Victoria’s POV
The day my mother left me, I dread the day everyday of my life. I wish she didn’t leave us, I always prayed she is unhappy whenever she is, call me a bad daughter or a terrible human being but I wish she isn’t happy, I wish she is somewhere suffering for what she did to me and dad.
After she left, I spent most days hating her my thoughts were filled with nothing but pure hatred for her until one day I decided I have enough of that, she doesn’t deserve to be in my thoughts. I had a grave with her name on it.
I believe my mother died when she left us, she lost the right to be called my mother, if I am to see her today I don’t know if I would be happy or sad. I let out a breath, my eyes meet Kelvin who is sound asleep on the bed.
I took a quick shower and wore my clothes, it is a black dress, this is how I always dressed on the 17th, black is worn to honor the dead but I wear it honor her, I always visit the cemetery and drop flowers for that mother that loves me and not for the one that left me. I write Kelvin a letter before leaving so he won’t be worried.
When I got downstairs, a familiar face stopped me from leaving Dean.
“I don’t have time for this Dean.”
“What is wrong? Why are you wearing black?.” He asks.
“Dean please.” I didn’t want to speak to anyone, I know I will burst in tears if I do.
He didn’t leave, he was persistent.
“I’m coming with you.” He says and I nod.
“My mom left us today. It’s being six years since she left my father.” I whisper when we got into the car, I felt his hand on mine.
“I’m sorry, does Kelvin know?.”
“No! I will let him know when I come back.” I say and he nods.
The drive to the cemetery was quite just like way I liked it, Dean waited inside the car while I went in, I stood beside her grave. Her grace is near my grandmother’s her mother, she died a couple of years ago.
I thought when mom abandoned us, it would just be us but she never contacted gramma Alice, she never once tried to reach her mother even when gramma was very sick and wanted to meet her. I tried to find her but I couldn’t, it was like she didn’t want to be found.
She never came to say goodbyes to her mother, I still think she has no idea her mother is gone.
“Hello mom. I wish you were still here with me. I wish you didn’t leave.” A tear slips out my eyes. “I met someone, I know you would have loved him, I know how much she liked all those muscular men in movies, he is just like them but only better, he treats me like a princess, I think I am in love with him, I’m not even sure I know what love is. For a year I thought I loved Dalton but I didn’t, what I feel for Kelvin is nothing like what I felt for Dalton, it makes me wonder if I ever lived Dalton, maybe I just liked him a lot. I wish you were here you would have taught me what love is, I always saw it in your eyes whenever you tell the story of how you met Dad.”

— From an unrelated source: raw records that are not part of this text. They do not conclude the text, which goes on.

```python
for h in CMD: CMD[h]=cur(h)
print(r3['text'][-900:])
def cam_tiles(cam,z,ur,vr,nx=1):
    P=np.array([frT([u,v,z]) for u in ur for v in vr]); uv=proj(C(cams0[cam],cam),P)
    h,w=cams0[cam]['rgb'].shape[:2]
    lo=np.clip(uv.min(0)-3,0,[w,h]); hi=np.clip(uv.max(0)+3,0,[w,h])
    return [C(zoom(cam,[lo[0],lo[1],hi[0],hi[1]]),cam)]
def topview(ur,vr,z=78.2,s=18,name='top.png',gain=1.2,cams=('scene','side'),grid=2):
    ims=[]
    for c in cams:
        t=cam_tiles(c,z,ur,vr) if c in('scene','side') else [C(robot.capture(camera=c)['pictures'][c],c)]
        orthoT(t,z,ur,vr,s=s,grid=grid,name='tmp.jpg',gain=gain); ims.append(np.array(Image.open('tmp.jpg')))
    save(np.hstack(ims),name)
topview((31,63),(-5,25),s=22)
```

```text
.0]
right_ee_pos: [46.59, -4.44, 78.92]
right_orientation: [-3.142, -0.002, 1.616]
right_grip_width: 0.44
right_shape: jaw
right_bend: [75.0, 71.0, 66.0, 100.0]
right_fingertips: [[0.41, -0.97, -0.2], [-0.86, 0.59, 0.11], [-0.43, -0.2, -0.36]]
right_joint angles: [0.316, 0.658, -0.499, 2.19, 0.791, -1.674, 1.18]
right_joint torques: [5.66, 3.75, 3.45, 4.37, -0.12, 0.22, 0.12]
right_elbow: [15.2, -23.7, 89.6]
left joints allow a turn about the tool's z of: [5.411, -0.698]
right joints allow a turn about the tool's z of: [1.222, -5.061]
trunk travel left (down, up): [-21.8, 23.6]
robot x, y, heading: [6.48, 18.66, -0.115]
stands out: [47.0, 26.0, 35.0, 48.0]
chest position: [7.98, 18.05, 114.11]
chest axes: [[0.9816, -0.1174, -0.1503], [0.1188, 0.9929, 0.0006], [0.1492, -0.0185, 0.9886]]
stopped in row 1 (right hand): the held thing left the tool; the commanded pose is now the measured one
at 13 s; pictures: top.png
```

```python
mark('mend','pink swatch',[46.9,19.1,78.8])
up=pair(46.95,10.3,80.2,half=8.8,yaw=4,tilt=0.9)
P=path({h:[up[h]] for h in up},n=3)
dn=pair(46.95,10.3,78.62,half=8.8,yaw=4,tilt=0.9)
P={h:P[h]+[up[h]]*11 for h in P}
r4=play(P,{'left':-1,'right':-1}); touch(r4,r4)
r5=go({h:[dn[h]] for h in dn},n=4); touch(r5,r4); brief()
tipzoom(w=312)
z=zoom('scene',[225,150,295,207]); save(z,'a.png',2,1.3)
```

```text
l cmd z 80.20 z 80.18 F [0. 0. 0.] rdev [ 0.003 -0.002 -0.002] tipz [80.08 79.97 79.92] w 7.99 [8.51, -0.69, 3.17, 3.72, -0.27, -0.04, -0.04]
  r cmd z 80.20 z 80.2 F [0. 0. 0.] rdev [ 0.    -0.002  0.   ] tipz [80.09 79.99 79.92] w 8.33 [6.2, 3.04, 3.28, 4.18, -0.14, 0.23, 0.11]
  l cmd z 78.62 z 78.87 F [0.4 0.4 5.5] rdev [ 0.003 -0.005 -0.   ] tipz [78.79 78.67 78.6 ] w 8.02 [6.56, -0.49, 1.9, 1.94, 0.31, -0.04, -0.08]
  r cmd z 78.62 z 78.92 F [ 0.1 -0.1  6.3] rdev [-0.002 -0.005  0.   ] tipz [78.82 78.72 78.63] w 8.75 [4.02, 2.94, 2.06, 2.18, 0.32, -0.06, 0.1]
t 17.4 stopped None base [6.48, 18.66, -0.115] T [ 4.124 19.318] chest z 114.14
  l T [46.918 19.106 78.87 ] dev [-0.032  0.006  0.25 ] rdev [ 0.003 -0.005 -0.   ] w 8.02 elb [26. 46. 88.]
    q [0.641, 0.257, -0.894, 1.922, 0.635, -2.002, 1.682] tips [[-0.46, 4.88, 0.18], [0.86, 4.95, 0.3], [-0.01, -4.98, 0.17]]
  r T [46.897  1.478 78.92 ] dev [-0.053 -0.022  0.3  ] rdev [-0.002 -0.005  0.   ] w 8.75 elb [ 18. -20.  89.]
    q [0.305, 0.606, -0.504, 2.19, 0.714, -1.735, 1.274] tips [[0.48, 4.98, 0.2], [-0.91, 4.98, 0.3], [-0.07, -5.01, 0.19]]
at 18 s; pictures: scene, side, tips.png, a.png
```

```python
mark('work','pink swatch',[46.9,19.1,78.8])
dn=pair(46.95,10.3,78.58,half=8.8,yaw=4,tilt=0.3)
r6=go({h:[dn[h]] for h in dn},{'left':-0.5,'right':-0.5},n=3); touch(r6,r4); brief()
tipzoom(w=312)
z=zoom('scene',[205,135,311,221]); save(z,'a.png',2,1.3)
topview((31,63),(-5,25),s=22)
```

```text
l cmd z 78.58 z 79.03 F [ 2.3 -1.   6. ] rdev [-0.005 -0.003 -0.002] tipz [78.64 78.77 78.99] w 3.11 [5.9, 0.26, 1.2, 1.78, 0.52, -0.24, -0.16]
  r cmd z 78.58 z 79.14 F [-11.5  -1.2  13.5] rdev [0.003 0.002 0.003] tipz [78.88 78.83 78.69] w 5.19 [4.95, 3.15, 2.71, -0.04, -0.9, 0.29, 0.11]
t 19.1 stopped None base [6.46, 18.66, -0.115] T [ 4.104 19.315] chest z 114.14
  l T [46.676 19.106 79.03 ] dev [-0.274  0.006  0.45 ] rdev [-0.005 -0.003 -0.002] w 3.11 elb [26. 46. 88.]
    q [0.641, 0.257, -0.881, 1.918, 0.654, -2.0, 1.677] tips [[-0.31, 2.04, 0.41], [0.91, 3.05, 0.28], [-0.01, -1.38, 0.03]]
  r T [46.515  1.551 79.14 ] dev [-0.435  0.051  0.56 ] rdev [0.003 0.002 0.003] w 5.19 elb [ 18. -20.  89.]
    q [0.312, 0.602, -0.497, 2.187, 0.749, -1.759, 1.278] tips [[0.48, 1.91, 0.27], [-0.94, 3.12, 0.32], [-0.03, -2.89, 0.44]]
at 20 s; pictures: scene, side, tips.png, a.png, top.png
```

I choked back a sob, a pair of warm hands wrapped around me.
Kelvin.
Dave told him, he came.
“You can do it.”
“I just want her to be back, I’m scared everyday. What if one day I find you and you don’t even want me then.” I cried.
I have had nightmares of the day I will find mom and she will tell me she never wanted me, I don’t think I will ever be able to take it.
“Only a fool won’t want you, you are perfect.” Kelvin whispers.
“I’m never coming here mom, I promise you.” I muttered against my breath.
“I want you to find her, I want to know her reason.” He evolves me in a hug, my head rested on his chest. My cheek tainted with my tears, every memory with her came flooding back, what if she has a new family and she is happier with them, since she left dad and I never knew the reason she left us we always thought it’s because of money.
“I will find her love, I promise.” He whispers before pressing his lips against mine to seal it.
I hold her his hand while he walked me out of the cemetery.
“I will have her here by tomorrow.”
“Are you sure?.”
“Do you doubt me love?.” He asks and I shake my head indicating a no.
“Take us to the diner.” He says to the driver and he nodes
Dean didn’t come with us, he had another car come to take him. I nuzzle further into his coat, I just want to hide myself from the world.
“No more crying.”
“I promise, we can meet your dad if you want.”
“No! We never spend time together on this day.”
“Maybe you should.”
He managed to convince me to visit my father, we got some food and drove to the hospital. I felt nauseous when I walked into the hospital, I don’t know if I can do this.
“You have come this far love.”
Fuck.
My hand shook when I swing open the door, he has been crying too.
“Daddy.” I whisper.
“Come here.” I run toward him like a child giving him a hug.
“It’s not your fault, it was never your fault.”
“I know.” He whispers, I wipe his tears.
We are never going to cry when we remember this day again, we are going to happy, we both deserve it.